Jumlah Puskesmas yang melayani pengobatan HIV ada 10. Yakni, Puskesmas Dupak, Putat, Sememi, Perak Timur, Kedurus, Jagir, Kedungdoro, Keputih, Kali Rungkut, dan Tanah Kali Kedinding.
“Kalau rumah sakit yang melayani pengobatan HIV ada sembilan, yakni RS Soewandi, RSAL (Rumah Sakit Aangkatan Laut), RS Haji, RS Bhayangkara, RS Jiwa Menur, RS Dr. Soetomo, RS Unair dan RS Bhakti Dharma Husada (BDH),” kata dia.
Kepala Bagian Humas Pemkot Surabaya M. Fikser menambahkan, Pemkot Surabaya secara intensif melakukan razia ke tempat-tempat yang terindikasi ada praktek prostitusi dan penyebaran HIV/AIDS, seperti di Wonokromo, dan eks lokalisasi. Tak hanya itu, pihaknya juga rutin melakukan razia ke kos-kosan untuk melakukan pengecekan dan pemeriksaan adanya virus HIV.
“Kalau di kos-kosan tidak terlalu banyak. Kita tekankan di daerah yang kita curigai berdasarkan informasi, maka kita lakukan yustisi, sekaligus diikuti dengan pemeriksaan kesehatan,” kata Fikser.
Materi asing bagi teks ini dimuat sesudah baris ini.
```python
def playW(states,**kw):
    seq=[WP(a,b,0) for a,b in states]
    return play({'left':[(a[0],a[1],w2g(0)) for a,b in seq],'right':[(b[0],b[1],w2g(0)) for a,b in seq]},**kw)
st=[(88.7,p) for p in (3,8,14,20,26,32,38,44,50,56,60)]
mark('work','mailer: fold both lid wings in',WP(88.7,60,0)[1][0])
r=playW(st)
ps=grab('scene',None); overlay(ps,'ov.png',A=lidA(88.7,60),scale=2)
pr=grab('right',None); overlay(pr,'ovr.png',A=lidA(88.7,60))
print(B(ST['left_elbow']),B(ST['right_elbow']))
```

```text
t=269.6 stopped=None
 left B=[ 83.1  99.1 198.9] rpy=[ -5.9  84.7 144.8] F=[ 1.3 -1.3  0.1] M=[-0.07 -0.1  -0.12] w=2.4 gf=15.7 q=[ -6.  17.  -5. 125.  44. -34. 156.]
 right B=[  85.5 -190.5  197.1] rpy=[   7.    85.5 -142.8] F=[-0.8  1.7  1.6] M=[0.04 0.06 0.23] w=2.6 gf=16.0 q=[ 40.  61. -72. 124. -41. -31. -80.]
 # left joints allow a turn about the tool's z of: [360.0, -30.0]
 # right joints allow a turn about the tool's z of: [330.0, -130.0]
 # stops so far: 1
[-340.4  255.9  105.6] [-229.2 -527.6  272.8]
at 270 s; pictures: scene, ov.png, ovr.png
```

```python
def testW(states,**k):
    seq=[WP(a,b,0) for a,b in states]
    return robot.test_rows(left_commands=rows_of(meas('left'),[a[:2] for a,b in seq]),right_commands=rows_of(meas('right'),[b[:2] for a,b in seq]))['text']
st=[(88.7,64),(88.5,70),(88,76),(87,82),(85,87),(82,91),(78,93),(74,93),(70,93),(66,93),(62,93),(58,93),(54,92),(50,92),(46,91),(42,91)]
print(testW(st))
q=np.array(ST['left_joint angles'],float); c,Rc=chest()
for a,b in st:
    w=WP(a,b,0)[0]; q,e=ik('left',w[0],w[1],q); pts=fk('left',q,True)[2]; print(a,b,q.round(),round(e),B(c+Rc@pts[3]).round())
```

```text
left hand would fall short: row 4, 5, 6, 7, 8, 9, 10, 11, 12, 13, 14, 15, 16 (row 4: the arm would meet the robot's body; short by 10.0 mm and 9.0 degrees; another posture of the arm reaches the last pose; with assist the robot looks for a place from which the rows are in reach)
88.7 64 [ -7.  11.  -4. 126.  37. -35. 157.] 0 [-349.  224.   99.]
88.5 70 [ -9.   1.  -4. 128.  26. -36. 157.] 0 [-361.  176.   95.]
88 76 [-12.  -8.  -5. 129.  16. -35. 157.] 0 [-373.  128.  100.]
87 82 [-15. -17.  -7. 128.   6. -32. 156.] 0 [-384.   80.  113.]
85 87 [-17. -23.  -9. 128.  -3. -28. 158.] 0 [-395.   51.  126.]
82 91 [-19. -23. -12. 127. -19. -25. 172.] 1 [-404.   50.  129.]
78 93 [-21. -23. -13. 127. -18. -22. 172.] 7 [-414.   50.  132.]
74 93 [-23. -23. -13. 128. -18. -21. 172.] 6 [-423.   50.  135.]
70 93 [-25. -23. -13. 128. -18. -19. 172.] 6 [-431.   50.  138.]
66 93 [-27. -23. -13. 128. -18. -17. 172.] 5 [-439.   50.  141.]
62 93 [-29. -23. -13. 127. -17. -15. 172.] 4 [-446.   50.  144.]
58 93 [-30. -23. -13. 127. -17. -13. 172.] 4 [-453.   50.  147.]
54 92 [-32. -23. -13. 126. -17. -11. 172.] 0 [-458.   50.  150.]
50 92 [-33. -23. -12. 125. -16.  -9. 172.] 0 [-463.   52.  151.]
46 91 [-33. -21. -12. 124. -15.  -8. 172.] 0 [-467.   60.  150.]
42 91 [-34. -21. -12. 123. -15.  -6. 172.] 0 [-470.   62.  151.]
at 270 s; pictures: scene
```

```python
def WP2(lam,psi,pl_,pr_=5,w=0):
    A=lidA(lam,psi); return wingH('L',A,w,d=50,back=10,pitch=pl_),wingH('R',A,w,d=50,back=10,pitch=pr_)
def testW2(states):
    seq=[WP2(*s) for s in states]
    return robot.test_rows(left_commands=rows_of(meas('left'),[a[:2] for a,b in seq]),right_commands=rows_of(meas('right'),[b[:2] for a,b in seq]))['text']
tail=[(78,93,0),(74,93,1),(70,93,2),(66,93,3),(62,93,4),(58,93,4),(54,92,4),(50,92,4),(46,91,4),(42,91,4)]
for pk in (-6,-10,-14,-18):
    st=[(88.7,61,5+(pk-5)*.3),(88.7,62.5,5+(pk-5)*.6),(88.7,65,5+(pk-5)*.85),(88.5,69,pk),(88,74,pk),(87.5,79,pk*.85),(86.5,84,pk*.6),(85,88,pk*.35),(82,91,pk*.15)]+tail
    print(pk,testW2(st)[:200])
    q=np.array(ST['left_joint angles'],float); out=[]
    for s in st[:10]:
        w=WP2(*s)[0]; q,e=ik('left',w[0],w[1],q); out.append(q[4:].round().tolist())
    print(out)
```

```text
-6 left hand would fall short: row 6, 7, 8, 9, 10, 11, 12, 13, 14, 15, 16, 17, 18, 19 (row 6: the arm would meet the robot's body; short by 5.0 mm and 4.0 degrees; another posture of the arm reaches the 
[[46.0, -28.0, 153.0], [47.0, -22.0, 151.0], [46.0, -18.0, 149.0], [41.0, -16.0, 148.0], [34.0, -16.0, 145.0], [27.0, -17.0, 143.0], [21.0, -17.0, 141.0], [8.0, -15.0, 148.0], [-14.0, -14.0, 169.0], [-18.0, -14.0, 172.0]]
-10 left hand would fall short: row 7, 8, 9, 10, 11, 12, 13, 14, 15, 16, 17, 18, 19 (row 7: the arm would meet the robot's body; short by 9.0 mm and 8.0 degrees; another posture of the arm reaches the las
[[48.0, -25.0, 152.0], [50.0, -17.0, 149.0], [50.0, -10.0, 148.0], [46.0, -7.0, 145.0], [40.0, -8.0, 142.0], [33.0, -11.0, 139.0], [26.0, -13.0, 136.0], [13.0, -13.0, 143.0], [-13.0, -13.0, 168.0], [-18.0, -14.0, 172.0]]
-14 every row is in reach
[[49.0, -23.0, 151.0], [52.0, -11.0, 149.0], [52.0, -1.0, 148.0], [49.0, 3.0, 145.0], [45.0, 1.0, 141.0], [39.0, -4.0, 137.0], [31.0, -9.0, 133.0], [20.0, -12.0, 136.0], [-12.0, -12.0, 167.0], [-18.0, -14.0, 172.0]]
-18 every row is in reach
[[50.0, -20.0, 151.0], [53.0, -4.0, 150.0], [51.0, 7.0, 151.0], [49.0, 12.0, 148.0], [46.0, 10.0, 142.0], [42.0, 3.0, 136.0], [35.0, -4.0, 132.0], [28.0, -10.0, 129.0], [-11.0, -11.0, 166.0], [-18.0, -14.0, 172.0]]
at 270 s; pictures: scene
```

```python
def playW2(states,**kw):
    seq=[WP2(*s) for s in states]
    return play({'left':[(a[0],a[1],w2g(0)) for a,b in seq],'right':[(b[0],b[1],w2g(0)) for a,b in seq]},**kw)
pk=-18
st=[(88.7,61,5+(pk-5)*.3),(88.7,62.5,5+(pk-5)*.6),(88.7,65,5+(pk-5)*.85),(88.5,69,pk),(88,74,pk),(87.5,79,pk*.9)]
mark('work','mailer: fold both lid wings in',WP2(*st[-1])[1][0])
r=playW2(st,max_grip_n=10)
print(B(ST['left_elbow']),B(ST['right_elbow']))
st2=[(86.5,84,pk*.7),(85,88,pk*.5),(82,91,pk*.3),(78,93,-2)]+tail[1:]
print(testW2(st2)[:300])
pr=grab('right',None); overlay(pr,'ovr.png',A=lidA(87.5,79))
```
Razia atau OTT (Operasi Tangkap Tangan) yang digelar, kata Fikser, sebelumnya telah dilakukan penyelidikan-penyelidikan. Ia menyebut, ketika di lokasi ditemukan adanya transaksi seperti prostitusi, pihaknya langsung melakukan pengamanan dan pemeriksaan kesehatan kepada orang tersebut. Tujuannya, untuk meminimalisir penyebaran virus HIV/AIDS.
“Sebetulnya ada Peraturan Daerah (Perda) yang mengatur tentang pasal bagi seseorang yang menularkan virus HIV,” ujarnya.
Peraturan itu, tercantum dalam Perda No. 4 Tahun 2013, tentang penanggulangan HIV dan AIDS. Dalam Pasal 15 disebutkan, setiap orang yang telah mengetahui dirinya terinfeksi HIV dilarang melakukan tindakan yang patut diketahui dapat menularkan atau menyebarkan infeksi HIV kepada orang lain.
Setiap orang yang melanggar ketentuan sebagaimana dimaksud dalam Pasal 15, akan dikenakan sanksi pidana kurungan paling lama 3 (tiga) bulan atau denda paling banyak Rp 50 juta.